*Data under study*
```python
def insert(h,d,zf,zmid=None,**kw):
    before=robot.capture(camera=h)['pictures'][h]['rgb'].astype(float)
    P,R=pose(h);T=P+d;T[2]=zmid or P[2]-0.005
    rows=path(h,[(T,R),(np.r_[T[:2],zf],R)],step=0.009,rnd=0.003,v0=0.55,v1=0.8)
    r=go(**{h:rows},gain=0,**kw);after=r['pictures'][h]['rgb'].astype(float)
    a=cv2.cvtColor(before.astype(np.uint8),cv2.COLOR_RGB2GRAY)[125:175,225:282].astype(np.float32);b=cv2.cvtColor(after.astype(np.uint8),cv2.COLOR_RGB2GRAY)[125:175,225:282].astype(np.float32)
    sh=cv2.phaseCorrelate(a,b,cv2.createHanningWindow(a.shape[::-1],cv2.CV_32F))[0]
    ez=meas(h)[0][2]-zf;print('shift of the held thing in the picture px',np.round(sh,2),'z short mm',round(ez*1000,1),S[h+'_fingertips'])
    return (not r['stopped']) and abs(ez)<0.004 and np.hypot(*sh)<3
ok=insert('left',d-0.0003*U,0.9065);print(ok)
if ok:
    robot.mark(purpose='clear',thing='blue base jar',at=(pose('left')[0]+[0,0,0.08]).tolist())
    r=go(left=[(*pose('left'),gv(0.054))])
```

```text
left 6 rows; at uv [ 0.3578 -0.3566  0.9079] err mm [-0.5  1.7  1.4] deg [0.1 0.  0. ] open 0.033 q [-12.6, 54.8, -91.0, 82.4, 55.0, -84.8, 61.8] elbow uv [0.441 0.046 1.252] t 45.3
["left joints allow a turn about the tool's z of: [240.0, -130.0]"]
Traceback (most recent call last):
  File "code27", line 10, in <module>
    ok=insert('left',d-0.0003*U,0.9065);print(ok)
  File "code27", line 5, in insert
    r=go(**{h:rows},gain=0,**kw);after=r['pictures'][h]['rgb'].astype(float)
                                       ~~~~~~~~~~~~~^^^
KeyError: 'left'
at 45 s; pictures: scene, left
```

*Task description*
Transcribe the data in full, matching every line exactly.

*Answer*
```python
def insert(h,d,zf,zmid=None,**kw):
    before=robot.capture(camera=h)['pictures'][h]['rgb'].astype(float)
    P,R=pose(h);T=P+d;T[2]=zmid or P[2]-0.005
    rows=path(h,[(T,R),(np.r_[T[:2],zf],R)],step=0.009,rnd=0.003,v0=0.55,v1=0.8)
    r=go(**{h:rows},gain=0,**kw);after=r['pictures'][h]['rgb'].astype(float)
    a=cv2.cvtColor(before.astype(np.uint8),cv2.COLOR_RGB2GRAY)[125:175,225:282].astype(np.float32);b=cv2.cvtColor(after.astype(np.uint8),cv2.COLOR_RGB2GRAY)[125:175,225:282].astype(np.float32)
    sh=cv2.phaseCorrelate(a,b,cv2.createHanningWindow(a.shape[::-1],cv2.CV_32F))[0]
    ez=meas(h)[0][2]-zf;print('shift of the held thing in the picture px',np.round(sh,2),'z short mm',round(ez*1000,1),S[h+'_fingertips'])
    return (not r['stopped']) and abs(ez)<0.004 and np.hypot(*sh)<3
ok=insert('left',d-0.0003*U,0.9065);print(ok)
if ok:
    robot.mark(purpose='clear',thing='blue base jar',at=(pose('left')[0]+[0,0,0.08]).tolist())
    r=go(left=[(*pose('left'),gv(0.054))])
```

```text
left 6 rows; at uv [ 0.3578 -0.3566  0.9079] err mm [-0.5  1.7  1.4] deg [0.1 0.  0. ] open 0.033 q [-12.6, 54.8, -91.0, 82.4, 55.0, -84.8, 61.8] elbow uv [0.441 0.046 1.252] t 45.3
["left joints allow a turn about the tool's z of: [240.0, -130.0]"]
Traceback (most recent call last):
  File "code27", line 10, in <module>
    ok=insert('left',d-0.0003*U,0.9065);print(ok)
  File "code27", line 5, in insert
    r=go(**{h:rows},gain=0,**kw);after=r['pictures'][h]['rgb'].astype(float)
                                       ~~~~~~~~~~~~~^^^
KeyError: 'left'
at 45 s; pictures: scene, left
```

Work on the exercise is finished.